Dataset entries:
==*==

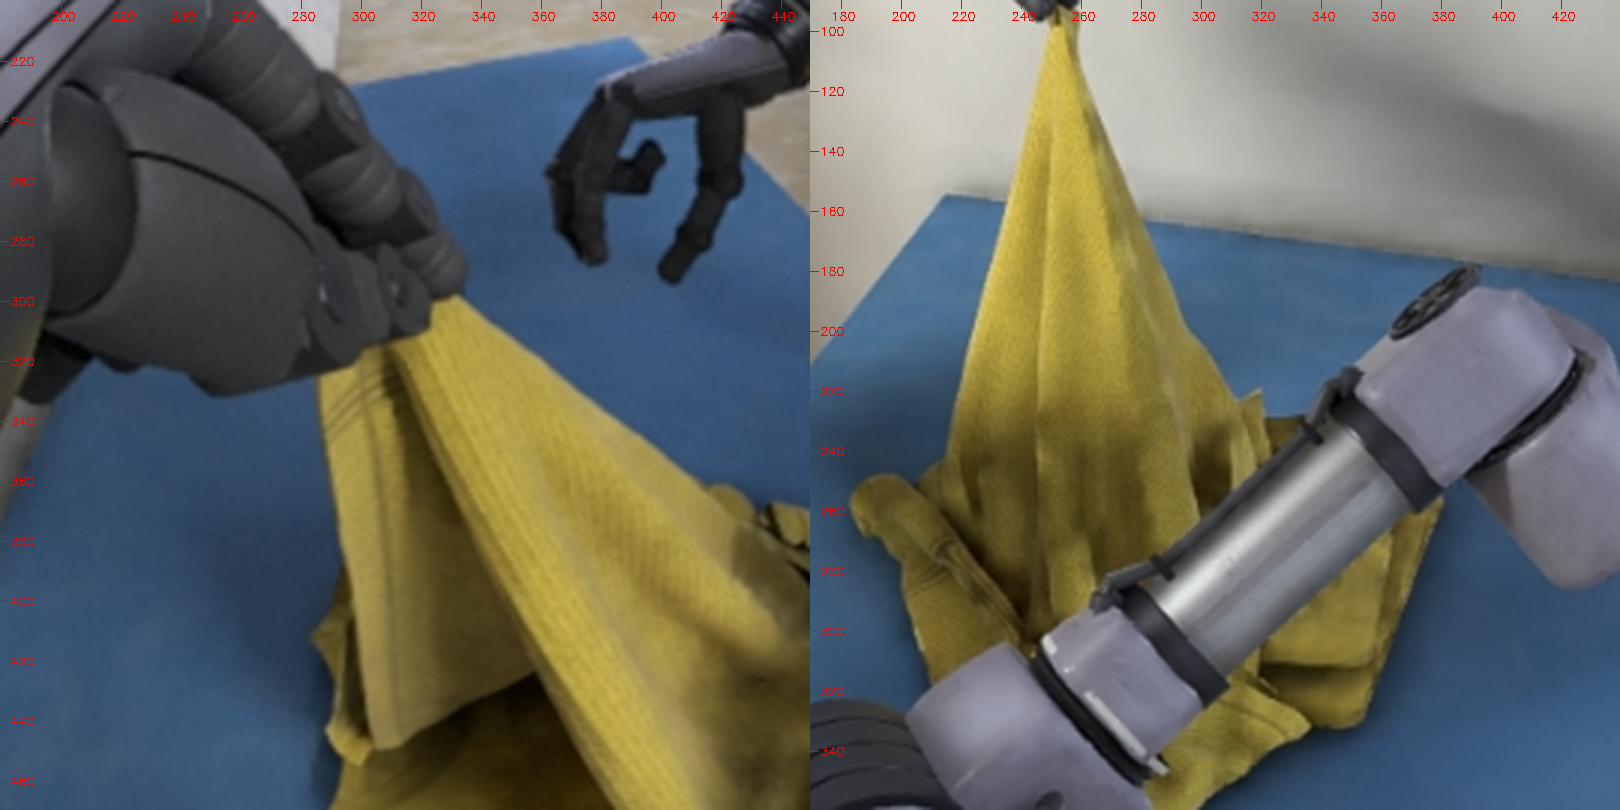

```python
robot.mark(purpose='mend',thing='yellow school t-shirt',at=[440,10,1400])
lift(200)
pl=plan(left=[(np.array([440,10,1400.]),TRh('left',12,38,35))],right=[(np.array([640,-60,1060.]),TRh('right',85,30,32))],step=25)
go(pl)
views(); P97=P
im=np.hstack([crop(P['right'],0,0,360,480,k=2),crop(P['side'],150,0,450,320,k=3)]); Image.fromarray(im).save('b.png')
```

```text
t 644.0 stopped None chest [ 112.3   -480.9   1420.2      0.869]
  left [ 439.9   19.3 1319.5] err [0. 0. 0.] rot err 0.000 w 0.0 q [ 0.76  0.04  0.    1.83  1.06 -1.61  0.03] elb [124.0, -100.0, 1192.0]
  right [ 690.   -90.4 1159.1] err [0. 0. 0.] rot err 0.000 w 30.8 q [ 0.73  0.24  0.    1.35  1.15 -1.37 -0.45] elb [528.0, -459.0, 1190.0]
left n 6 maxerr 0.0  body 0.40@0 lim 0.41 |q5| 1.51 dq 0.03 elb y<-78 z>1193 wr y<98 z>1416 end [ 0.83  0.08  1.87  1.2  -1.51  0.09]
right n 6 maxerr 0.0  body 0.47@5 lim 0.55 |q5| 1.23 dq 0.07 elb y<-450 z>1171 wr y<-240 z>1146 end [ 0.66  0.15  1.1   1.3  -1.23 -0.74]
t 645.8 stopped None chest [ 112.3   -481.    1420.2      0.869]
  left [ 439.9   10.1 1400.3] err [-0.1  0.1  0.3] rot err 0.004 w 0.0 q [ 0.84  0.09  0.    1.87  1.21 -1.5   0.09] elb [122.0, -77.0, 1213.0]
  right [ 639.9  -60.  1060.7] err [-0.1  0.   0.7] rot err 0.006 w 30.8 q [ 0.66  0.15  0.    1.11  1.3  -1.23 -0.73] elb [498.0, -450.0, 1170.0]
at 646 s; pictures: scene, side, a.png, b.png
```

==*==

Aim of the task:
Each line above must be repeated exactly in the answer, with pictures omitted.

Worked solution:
```python
robot.mark(purpose='mend',thing='yellow school t-shirt',at=[440,10,1400])
lift(200)
pl=plan(left=[(np.array([440,10,1400.]),TRh('left',12,38,35))],right=[(np.array([640,-60,1060.]),TRh('right',85,30,32))],step=25)
go(pl)
views(); P97=P
im=np.hstack([crop(P['right'],0,0,360,480,k=2),crop(P['side'],150,0,450,320,k=3)]); Image.fromarray(im).save('b.png')
```

```text
t 644.0 stopped None chest [ 112.3   -480.9   1420.2      0.869]
  left [ 439.9   19.3 1319.5] err [0. 0. 0.] rot err 0.000 w 0.0 q [ 0.76  0.04  0.    1.83  1.06 -1.61  0.03] elb [124.0, -100.0, 1192.0]
  right [ 690.   -90.4 1159.1] err [0. 0. 0.] rot err 0.000 w 30.8 q [ 0.73  0.24  0.    1.35  1.15 -1.37 -0.45] elb [528.0, -459.0, 1190.0]
left n 6 maxerr 0.0  body 0.40@0 lim 0.41 |q5| 1.51 dq 0.03 elb y<-78 z>1193 wr y<98 z>1416 end [ 0.83  0.08  1.87  1.2  -1.51  0.09]
right n 6 maxerr 0.0  body 0.47@5 lim 0.55 |q5| 1.23 dq 0.07 elb y<-450 z>1171 wr y<-240 z>1146 end [ 0.66  0.15  1.1   1.3  -1.23 -0.74]
t 645.8 stopped None chest [ 112.3   -481.    1420.2      0.869]
  left [ 439.9   10.1 1400.3] err [-0.1  0.1  0.3] rot err 0.004 w 0.0 q [ 0.84  0.09  0.    1.87  1.21 -1.5   0.09] elb [122.0, -77.0, 1213.0]
  right [ 639.9  -60.  1060.7] err [-0.1  0.   0.7] rot err 0.006 w 30.8 q [ 0.66  0.15  0.    1.11  1.3  -1.23 -0.73] elb [498.0, -450.0, 1170.0]
at 646 s; pictures: scene, side, a.png, b.png
```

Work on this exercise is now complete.